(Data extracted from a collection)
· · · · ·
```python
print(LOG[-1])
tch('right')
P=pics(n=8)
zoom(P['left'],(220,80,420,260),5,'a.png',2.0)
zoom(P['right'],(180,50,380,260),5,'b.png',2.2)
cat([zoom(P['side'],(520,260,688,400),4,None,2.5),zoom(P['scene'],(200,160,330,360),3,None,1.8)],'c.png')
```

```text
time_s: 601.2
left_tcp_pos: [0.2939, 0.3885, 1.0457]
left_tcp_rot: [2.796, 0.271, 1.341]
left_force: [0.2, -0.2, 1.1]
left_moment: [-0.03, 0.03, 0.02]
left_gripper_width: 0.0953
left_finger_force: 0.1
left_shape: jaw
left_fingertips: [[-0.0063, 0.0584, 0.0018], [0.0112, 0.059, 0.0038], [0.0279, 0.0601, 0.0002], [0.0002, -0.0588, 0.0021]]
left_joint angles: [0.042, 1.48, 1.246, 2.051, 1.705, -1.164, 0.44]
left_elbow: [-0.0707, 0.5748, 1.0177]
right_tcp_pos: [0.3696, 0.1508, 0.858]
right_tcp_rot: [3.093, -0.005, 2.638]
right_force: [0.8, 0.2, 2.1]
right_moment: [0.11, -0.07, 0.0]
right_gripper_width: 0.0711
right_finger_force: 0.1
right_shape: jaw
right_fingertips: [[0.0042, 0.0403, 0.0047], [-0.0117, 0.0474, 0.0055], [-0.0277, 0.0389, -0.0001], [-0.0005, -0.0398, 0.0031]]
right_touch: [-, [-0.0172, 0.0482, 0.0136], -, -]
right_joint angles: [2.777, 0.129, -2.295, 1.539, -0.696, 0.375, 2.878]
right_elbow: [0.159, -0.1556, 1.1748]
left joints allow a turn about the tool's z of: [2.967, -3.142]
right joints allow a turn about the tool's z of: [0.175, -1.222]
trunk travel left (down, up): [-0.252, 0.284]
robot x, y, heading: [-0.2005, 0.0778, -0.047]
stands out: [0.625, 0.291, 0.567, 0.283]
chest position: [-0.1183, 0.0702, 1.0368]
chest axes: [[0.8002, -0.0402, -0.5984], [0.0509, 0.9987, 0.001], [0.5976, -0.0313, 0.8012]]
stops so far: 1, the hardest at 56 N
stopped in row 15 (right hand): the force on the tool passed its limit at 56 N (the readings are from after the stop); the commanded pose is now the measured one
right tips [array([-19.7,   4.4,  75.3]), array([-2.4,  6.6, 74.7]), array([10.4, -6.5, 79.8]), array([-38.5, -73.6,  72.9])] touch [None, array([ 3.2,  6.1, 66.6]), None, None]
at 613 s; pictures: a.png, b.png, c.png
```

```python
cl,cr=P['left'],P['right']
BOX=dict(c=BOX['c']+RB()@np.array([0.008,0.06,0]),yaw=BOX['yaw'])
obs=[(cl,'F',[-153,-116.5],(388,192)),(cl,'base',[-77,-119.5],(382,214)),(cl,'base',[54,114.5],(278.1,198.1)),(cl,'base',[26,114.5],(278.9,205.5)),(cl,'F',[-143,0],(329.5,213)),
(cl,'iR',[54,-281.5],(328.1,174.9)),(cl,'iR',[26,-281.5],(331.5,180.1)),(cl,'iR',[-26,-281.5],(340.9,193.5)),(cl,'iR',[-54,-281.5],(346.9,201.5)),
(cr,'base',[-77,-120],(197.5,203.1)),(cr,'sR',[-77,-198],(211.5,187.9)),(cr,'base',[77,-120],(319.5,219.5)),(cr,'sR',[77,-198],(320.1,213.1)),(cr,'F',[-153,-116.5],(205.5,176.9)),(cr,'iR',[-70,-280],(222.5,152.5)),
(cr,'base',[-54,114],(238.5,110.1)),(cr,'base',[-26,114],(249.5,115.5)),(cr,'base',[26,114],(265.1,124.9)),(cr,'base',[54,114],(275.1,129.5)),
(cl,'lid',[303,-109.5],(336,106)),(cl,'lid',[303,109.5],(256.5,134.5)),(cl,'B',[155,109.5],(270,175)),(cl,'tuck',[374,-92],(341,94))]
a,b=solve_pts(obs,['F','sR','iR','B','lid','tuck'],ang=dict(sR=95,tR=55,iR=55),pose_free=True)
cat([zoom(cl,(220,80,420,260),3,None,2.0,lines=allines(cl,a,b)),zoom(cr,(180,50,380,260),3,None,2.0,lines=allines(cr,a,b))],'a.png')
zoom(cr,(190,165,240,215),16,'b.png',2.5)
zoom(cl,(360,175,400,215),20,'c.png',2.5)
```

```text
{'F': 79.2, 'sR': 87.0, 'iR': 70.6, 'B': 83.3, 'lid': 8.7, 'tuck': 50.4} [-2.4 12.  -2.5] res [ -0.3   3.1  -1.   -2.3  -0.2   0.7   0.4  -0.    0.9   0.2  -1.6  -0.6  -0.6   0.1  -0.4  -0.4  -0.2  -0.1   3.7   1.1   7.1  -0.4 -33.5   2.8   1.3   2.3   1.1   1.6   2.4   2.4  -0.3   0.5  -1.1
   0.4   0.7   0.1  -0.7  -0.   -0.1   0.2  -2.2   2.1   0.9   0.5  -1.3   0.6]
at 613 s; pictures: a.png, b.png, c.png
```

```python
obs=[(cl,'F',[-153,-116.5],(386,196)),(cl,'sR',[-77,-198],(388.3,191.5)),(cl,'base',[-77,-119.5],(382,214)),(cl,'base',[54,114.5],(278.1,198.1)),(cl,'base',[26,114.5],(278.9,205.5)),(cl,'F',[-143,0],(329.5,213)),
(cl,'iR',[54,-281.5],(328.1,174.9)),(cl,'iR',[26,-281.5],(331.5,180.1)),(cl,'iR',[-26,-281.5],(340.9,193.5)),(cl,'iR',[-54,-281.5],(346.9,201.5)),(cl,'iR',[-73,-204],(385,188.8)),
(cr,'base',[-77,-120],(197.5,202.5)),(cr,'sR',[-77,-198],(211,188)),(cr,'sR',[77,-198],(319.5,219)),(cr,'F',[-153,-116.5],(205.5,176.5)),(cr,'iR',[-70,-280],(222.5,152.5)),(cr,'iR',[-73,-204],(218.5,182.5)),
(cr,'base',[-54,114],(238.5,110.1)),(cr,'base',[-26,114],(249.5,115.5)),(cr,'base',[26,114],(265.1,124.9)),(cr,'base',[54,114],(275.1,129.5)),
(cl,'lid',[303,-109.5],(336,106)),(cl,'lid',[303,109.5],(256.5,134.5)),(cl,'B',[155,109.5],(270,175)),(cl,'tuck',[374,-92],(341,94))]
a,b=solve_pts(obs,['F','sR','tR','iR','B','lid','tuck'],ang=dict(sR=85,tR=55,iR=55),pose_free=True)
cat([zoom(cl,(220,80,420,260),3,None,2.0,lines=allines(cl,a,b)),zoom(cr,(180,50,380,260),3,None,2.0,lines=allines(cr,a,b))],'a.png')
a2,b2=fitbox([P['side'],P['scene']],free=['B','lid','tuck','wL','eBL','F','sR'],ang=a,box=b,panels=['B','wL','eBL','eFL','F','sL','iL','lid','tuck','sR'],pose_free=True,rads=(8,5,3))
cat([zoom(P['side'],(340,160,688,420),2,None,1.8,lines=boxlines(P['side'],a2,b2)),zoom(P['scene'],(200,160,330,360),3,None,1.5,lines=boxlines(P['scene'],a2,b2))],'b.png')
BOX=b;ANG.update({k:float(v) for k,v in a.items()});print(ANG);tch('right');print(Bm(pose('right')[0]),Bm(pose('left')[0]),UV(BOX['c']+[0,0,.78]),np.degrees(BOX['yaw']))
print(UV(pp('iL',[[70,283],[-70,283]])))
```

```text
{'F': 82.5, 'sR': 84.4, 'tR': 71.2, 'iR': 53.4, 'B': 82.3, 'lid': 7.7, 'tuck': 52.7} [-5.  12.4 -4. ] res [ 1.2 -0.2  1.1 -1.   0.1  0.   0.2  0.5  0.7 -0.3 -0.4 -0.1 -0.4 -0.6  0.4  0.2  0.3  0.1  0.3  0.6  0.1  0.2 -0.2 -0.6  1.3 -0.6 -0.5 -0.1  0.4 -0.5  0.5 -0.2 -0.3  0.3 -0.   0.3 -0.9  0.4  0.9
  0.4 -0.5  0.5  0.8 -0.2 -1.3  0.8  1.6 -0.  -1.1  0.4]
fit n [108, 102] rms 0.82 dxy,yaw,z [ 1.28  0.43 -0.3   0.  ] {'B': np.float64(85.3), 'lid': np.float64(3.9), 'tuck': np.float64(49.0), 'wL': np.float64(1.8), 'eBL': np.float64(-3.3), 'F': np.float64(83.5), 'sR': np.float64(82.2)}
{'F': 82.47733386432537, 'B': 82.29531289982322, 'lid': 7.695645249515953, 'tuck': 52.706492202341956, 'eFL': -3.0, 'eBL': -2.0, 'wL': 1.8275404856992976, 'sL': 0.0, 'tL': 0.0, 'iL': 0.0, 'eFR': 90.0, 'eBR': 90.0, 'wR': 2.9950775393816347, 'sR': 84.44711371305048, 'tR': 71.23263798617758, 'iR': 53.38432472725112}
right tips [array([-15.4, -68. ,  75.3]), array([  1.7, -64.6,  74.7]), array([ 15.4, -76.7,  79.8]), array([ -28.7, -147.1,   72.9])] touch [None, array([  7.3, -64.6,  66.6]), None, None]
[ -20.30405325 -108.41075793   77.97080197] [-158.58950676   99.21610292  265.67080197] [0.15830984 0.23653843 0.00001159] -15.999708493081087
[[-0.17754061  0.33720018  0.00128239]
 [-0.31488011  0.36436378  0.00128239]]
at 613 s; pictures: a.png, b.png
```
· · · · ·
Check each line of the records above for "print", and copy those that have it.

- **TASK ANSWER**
print(LOG[-1])
BOX=b;ANG.update({k:float(v) for k,v in a.items()});print(ANG);tch('right');print(Bm(pose('right')[0]),Bm(pose('left')[0]),UV(BOX['c']+[0,0,.78]),np.degrees(BOX['yaw']))
print(UV(pp('iL',[[70,283],[-70,283]])))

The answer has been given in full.